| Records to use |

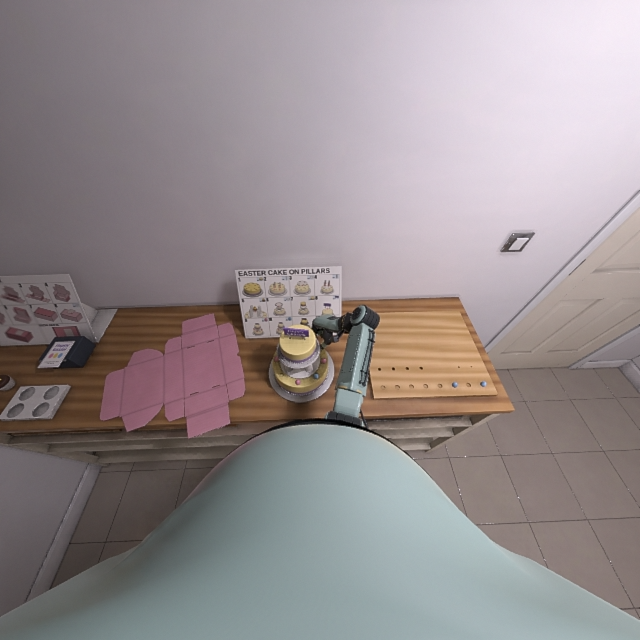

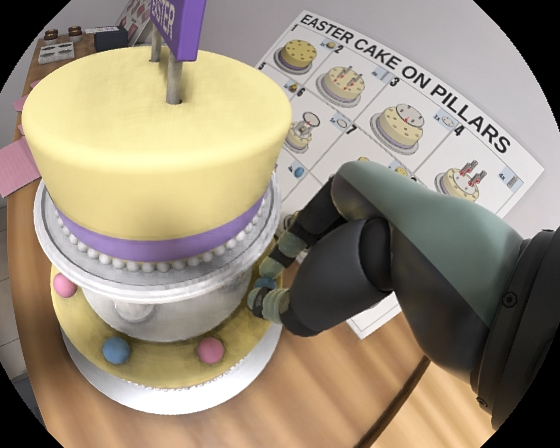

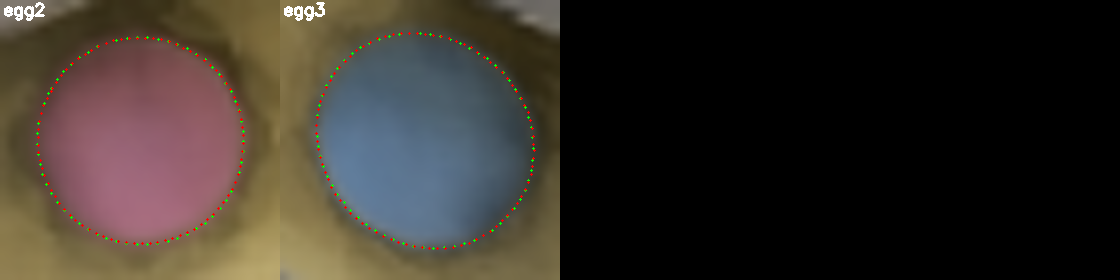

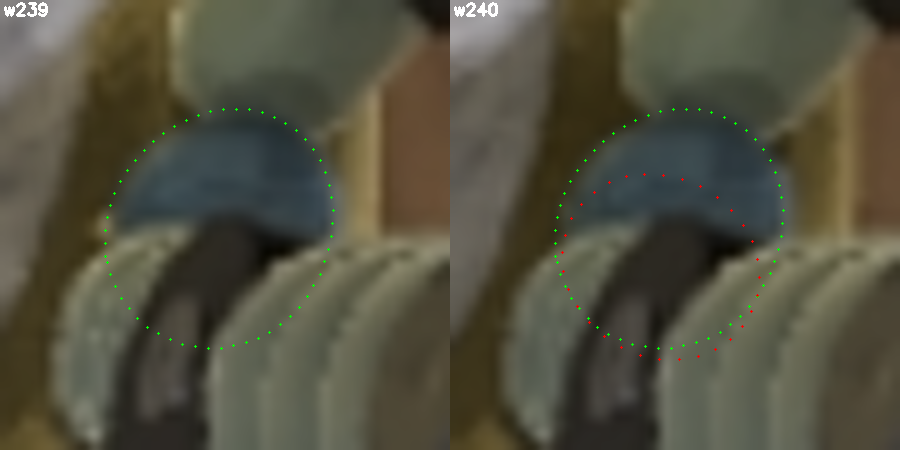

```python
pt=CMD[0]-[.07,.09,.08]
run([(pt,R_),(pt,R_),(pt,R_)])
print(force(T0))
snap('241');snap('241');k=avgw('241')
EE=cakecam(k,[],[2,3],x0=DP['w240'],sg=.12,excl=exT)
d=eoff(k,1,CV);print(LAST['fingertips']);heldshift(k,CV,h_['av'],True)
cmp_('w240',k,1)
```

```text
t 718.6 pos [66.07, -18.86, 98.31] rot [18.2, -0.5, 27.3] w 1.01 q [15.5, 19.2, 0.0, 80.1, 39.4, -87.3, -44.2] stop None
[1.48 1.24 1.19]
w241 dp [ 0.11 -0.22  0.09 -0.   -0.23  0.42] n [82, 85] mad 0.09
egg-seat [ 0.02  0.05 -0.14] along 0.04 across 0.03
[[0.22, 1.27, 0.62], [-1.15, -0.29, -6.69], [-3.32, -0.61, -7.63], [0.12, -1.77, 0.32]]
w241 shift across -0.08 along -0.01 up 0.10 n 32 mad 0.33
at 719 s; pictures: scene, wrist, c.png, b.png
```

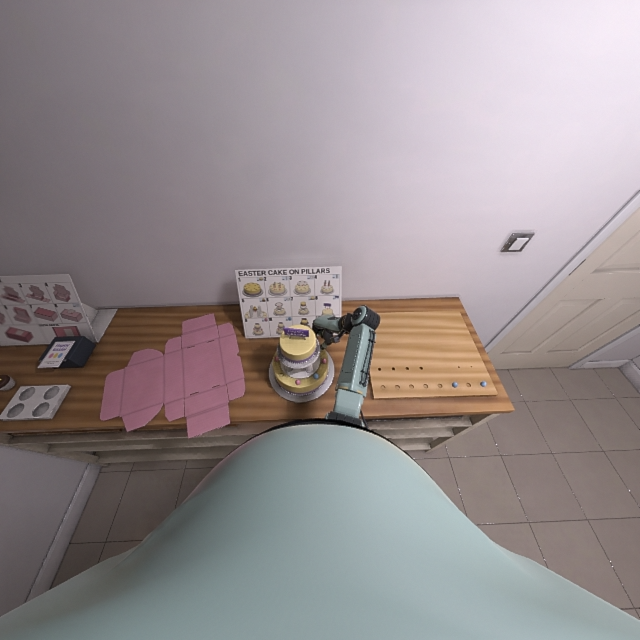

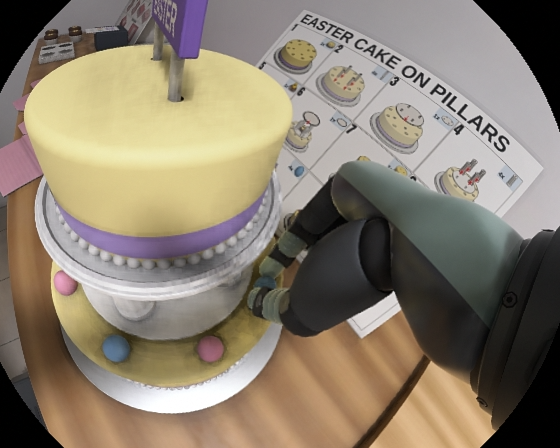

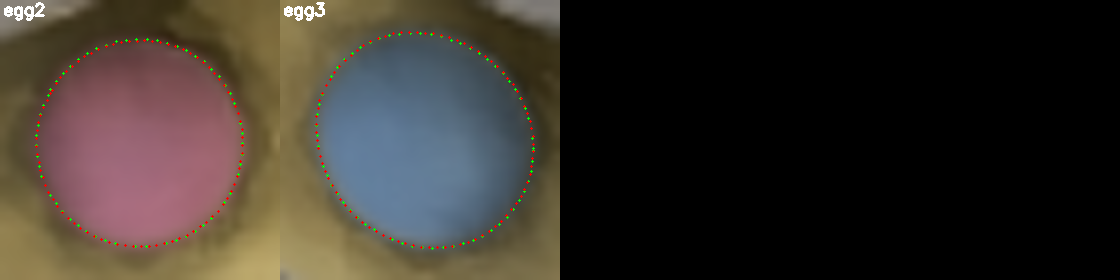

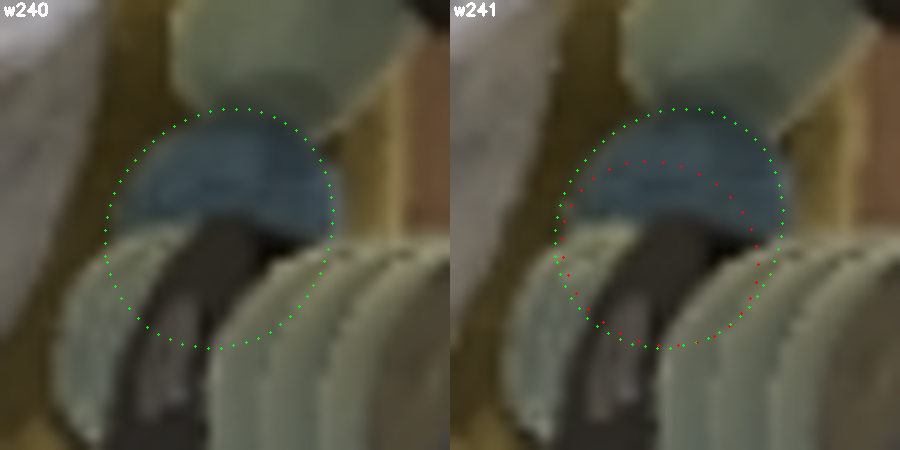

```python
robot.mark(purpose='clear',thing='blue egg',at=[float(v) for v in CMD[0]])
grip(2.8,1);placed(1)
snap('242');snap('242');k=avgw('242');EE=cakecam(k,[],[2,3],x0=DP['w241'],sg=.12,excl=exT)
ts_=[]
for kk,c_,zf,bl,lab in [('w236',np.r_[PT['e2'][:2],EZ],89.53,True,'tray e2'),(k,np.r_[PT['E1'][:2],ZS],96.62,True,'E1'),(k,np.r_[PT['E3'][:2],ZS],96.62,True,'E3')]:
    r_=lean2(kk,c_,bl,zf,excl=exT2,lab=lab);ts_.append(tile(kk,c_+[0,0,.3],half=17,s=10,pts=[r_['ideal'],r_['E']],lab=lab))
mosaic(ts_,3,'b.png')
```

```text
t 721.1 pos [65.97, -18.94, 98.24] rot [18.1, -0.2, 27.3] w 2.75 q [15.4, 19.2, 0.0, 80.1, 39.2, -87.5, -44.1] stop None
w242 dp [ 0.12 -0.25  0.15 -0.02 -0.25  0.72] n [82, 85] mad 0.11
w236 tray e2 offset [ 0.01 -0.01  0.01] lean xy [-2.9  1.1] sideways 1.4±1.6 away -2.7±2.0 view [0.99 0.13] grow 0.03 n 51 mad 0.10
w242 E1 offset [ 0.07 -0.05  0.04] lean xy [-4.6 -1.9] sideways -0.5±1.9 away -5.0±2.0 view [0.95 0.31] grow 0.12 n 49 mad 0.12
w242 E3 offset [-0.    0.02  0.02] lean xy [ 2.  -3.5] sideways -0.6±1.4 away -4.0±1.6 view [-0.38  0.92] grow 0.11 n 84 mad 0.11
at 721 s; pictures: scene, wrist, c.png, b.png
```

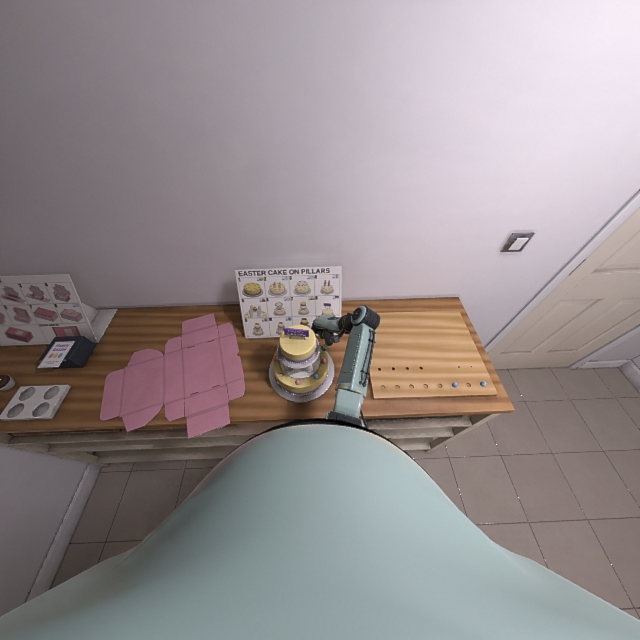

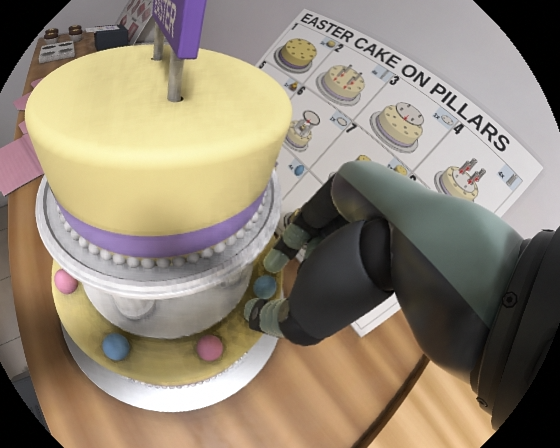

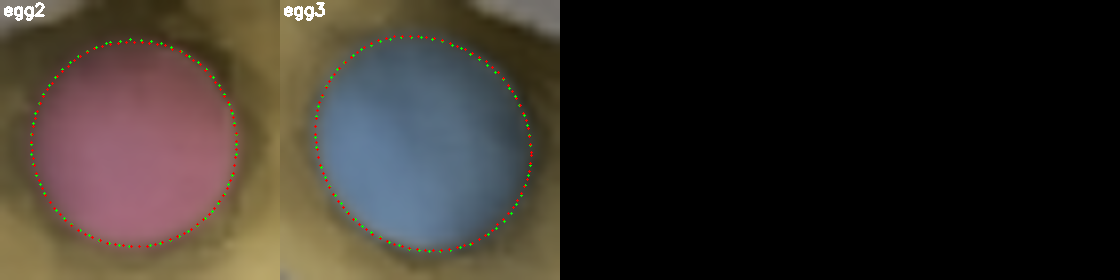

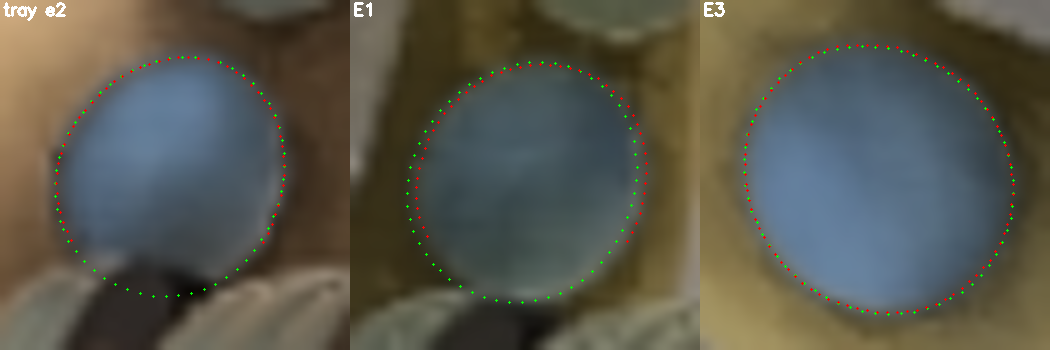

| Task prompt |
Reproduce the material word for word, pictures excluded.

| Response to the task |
```python
pt=CMD[0]-[.07,.09,.08]
run([(pt,R_),(pt,R_),(pt,R_)])
print(force(T0))
snap('241');snap('241');k=avgw('241')
EE=cakecam(k,[],[2,3],x0=DP['w240'],sg=.12,excl=exT)
d=eoff(k,1,CV);print(LAST['fingertips']);heldshift(k,CV,h_['av'],True)
cmp_('w240',k,1)
```

```text
t 718.6 pos [66.07, -18.86, 98.31] rot [18.2, -0.5, 27.3] w 1.01 q [15.5, 19.2, 0.0, 80.1, 39.4, -87.3, -44.2] stop None
[1.48 1.24 1.19]
w241 dp [ 0.11 -0.22  0.09 -0.   -0.23  0.42] n [82, 85] mad 0.09
egg-seat [ 0.02  0.05 -0.14] along 0.04 across 0.03
[[0.22, 1.27, 0.62], [-1.15, -0.29, -6.69], [-3.32, -0.61, -7.63], [0.12, -1.77, 0.32]]
w241 shift across -0.08 along -0.01 up 0.10 n 32 mad 0.33
at 719 s; pictures: scene, wrist, c.png, b.png
```





```python
robot.mark(purpose='clear',thing='blue egg',at=[float(v) for v in CMD[0]])
grip(2.8,1);placed(1)
snap('242');snap('242');k=avgw('242');EE=cakecam(k,[],[2,3],x0=DP['w241'],sg=.12,excl=exT)
ts_=[]
for kk,c_,zf,bl,lab in [('w236',np.r_[PT['e2'][:2],EZ],89.53,True,'tray e2'),(k,np.r_[PT['E1'][:2],ZS],96.62,True,'E1'),(k,np.r_[PT['E3'][:2],ZS],96.62,True,'E3')]:
    r_=lean2(kk,c_,bl,zf,excl=exT2,lab=lab);ts_.append(tile(kk,c_+[0,0,.3],half=17,s=10,pts=[r_['ideal'],r_['E']],lab=lab))
mosaic(ts_,3,'b.png')
```

```text
t 721.1 pos [65.97, -18.94, 98.24] rot [18.1, -0.2, 27.3] w 2.75 q [15.4, 19.2, 0.0, 80.1, 39.2, -87.5, -44.1] stop None
w242 dp [ 0.12 -0.25  0.15 -0.02 -0.25  0.72] n [82, 85] mad 0.11
w236 tray e2 offset [ 0.01 -0.01  0.01] lean xy [-2.9  1.1] sideways 1.4±1.6 away -2.7±2.0 view [0.99 0.13] grow 0.03 n 51 mad 0.10
w242 E1 offset [ 0.07 -0.05  0.04] lean xy [-4.6 -1.9] sideways -0.5±1.9 away -5.0±2.0 view [0.95 0.31] grow 0.12 n 49 mad 0.12
w242 E3 offset [-0.    0.02  0.02] lean xy [ 2.  -3.5] sideways -0.6±1.4 away -4.0±1.6 view [-0.38  0.92] grow 0.11 n 84 mad 0.11
at 721 s; pictures: scene, wrist, c.png, b.png
```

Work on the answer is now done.